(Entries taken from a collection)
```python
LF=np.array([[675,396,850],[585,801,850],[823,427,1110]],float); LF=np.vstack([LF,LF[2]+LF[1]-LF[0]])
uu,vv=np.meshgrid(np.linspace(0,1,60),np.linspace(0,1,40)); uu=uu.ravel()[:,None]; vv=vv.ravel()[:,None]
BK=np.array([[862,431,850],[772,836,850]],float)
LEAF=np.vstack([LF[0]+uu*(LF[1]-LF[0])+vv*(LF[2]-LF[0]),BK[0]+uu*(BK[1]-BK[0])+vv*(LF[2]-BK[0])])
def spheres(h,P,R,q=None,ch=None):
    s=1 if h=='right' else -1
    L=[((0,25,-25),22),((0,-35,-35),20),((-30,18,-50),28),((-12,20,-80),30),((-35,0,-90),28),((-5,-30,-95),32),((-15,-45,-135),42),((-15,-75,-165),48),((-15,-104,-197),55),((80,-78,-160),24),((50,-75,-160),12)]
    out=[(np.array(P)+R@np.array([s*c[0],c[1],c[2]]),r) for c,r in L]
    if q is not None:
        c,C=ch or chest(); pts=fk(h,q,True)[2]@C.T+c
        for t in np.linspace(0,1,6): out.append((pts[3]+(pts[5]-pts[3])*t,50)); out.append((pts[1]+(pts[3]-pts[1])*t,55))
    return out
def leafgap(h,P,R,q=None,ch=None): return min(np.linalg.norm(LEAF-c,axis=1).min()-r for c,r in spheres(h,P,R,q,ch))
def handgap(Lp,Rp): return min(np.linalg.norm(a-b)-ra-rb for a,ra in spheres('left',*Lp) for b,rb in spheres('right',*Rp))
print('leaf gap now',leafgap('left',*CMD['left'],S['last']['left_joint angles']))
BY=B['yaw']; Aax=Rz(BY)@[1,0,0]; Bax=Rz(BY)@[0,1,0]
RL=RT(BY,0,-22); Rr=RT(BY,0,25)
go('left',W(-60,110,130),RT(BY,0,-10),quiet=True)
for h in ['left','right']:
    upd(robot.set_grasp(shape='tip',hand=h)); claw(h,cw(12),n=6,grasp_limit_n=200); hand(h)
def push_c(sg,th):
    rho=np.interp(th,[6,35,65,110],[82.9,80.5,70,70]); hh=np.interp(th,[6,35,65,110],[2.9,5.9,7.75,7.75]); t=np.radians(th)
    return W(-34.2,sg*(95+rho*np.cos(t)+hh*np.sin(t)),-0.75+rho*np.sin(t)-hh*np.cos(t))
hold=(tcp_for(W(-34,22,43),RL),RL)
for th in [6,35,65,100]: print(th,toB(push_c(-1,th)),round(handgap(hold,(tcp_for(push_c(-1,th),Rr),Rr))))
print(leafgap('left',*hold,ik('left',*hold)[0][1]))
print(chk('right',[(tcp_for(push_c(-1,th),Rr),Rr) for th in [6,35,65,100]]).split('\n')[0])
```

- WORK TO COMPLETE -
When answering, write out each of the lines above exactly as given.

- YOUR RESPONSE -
```python
LF=np.array([[675,396,850],[585,801,850],[823,427,1110]],float); LF=np.vstack([LF,LF[2]+LF[1]-LF[0]])
uu,vv=np.meshgrid(np.linspace(0,1,60),np.linspace(0,1,40)); uu=uu.ravel()[:,None]; vv=vv.ravel()[:,None]
BK=np.array([[862,431,850],[772,836,850]],float)
LEAF=np.vstack([LF[0]+uu*(LF[1]-LF[0])+vv*(LF[2]-LF[0]),BK[0]+uu*(BK[1]-BK[0])+vv*(LF[2]-BK[0])])
def spheres(h,P,R,q=None,ch=None):
    s=1 if h=='right' else -1
    L=[((0,25,-25),22),((0,-35,-35),20),((-30,18,-50),28),((-12,20,-80),30),((-35,0,-90),28),((-5,-30,-95),32),((-15,-45,-135),42),((-15,-75,-165),48),((-15,-104,-197),55),((80,-78,-160),24),((50,-75,-160),12)]
    out=[(np.array(P)+R@np.array([s*c[0],c[1],c[2]]),r) for c,r in L]
    if q is not None:
        c,C=ch or chest(); pts=fk(h,q,True)[2]@C.T+c
        for t in np.linspace(0,1,6): out.append((pts[3]+(pts[5]-pts[3])*t,50)); out.append((pts[1]+(pts[3]-pts[1])*t,55))
    return out
def leafgap(h,P,R,q=None,ch=None): return min(np.linalg.norm(LEAF-c,axis=1).min()-r for c,r in spheres(h,P,R,q,ch))
def handgap(Lp,Rp): return min(np.linalg.norm(a-b)-ra-rb for a,ra in spheres('left',*Lp) for b,rb in spheres('right',*Rp))
print('leaf gap now',leafgap('left',*CMD['left'],S['last']['left_joint angles']))
BY=B['yaw']; Aax=Rz(BY)@[1,0,0]; Bax=Rz(BY)@[0,1,0]
RL=RT(BY,0,-22); Rr=RT(BY,0,25)
go('left',W(-60,110,130),RT(BY,0,-10),quiet=True)
for h in ['left','right']:
    upd(robot.set_grasp(shape='tip',hand=h)); claw(h,cw(12),n=6,grasp_limit_n=200); hand(h)
def push_c(sg,th):
    rho=np.interp(th,[6,35,65,110],[82.9,80.5,70,70]); hh=np.interp(th,[6,35,65,110],[2.9,5.9,7.75,7.75]); t=np.radians(th)
    return W(-34.2,sg*(95+rho*np.cos(t)+hh*np.sin(t)),-0.75+rho*np.sin(t)-hh*np.cos(t))
hold=(tcp_for(W(-34,22,43),RL),RL)
for th in [6,35,65,100]: print(th,toB(push_c(-1,th)),round(handgap(hold,(tcp_for(push_c(-1,th),Rr),Rr))))
print(leafgap('left',*hold,ik('left',*hold)[0][1]))
print(chk('right',[(tcp_for(push_c(-1,th),Rr),Rr) for th in [6,35,65,100]]).split('\n')[0])
```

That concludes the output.